Here are some of the drawbacks of using an auto-incremeted primary key in lieu of a native or application-supplied key:
The effective data integrity may go unchecked
i.e. the server may allow record insertions of updates which create a duplicated [native] key (eventhough the artificial, autoincremented primary key hides this reality)
When relying on the auto-incremented PK for the support of joins between tables, when part of the [native] key values have to be updated...
...we either create the need of deleting the record in full and and re-insert it with the news values,
...or the risk of keeping outdated/incorrect links.
A common "follow-up" with auto-incremented keys is to create a clustered index on the table for this key.
This does make sense for tables without an native or application-supplied primary key, so so much for data sets that have such keys.
Effectively this prevents choosing a key for the clustered index which may be more beneficial for the most common query patterns.
Migrating tables with an auto-incremented key can made more difficult depending on the DBMS (need to declare the underlying column as plain integer, prior to copy, then need start again the autoincrement...)

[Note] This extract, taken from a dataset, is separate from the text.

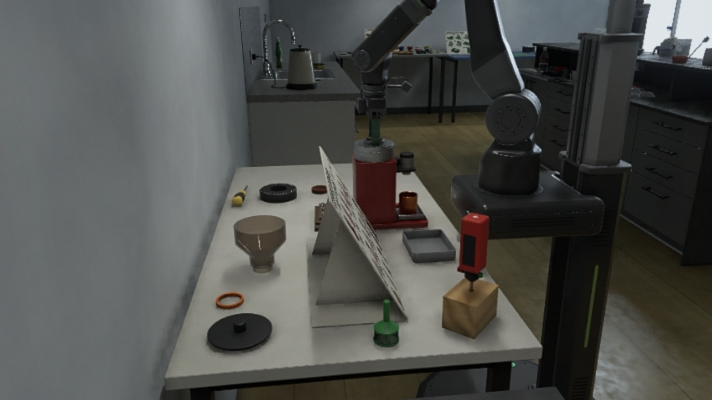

For narrow tables, i.e. tables with a few columns only, the relative cost of the auto-incremented PK can be significant, and impact performance in a non negligible fashion.

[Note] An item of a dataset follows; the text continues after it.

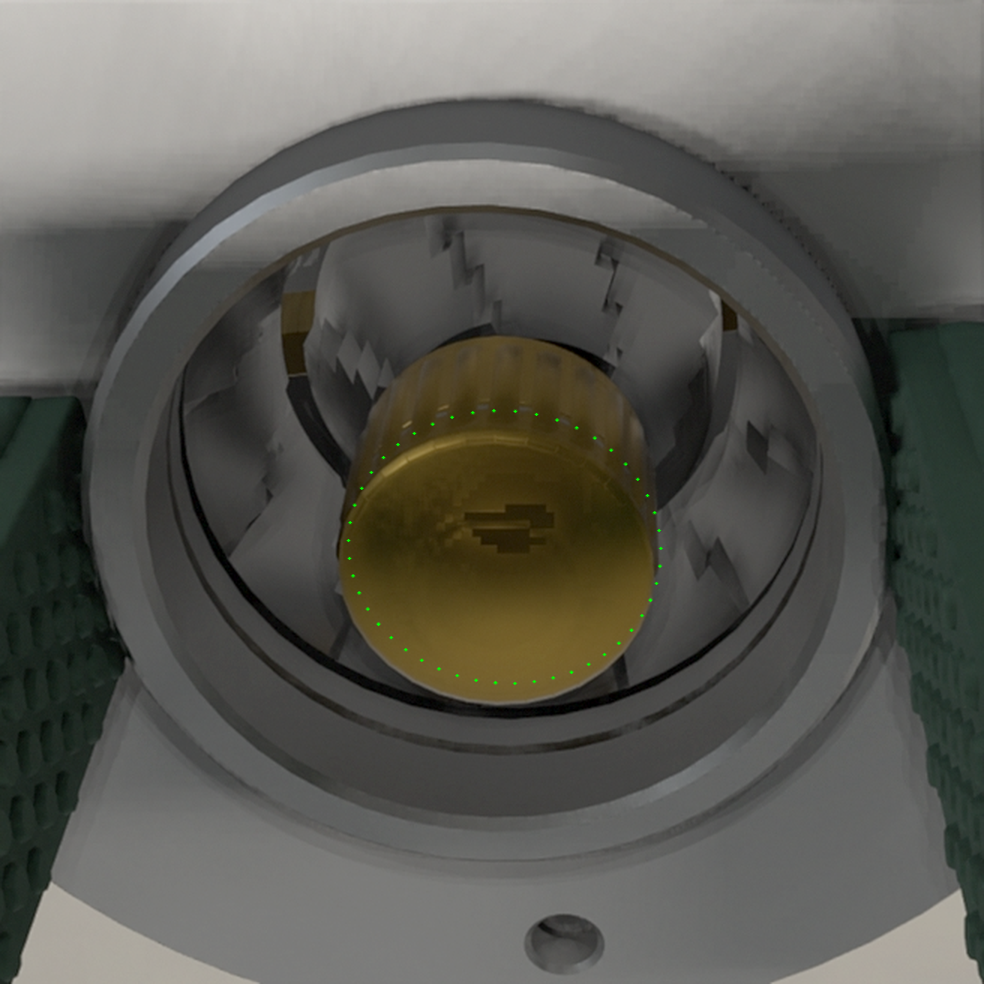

When inserting new records along with associated records in related tables, the auto-incremented key needs to be obtained after the insertion of the main record, before the related records can be inserted; the logic is simpler when the column values supporting the link are known ahead of time.
To summarize, the idea that so long as the storage can carry the [relatively minimal] extra "weight" of the artificial primary key, we should include and use such a key, is not without drawbacks of its own.
A final consideration is that just like it is rather easy to remove such keys when we don't need them, they too can be easily added, post-facto, when/if it becomes apparent that they are useful in a particular situation. Neither form of refactoring (adding vs. removing the auto-incremented columns) is risk free, but neither is a major production either.
Yes, if you can figure out another primary key.
There is obviously a flaw of your table design. For example, you had a table like
relation_id(PK), parent_id, child_id .
It is known that the combination of parent_id and child_id is unique, then you can assign the primary key to be parent_id + child_id, and then drop the column relation_id.
There should may endlessly other possible cases, but just bear in mind that primary key is helping you to locate data quickly, as well as helping you have your design making sense.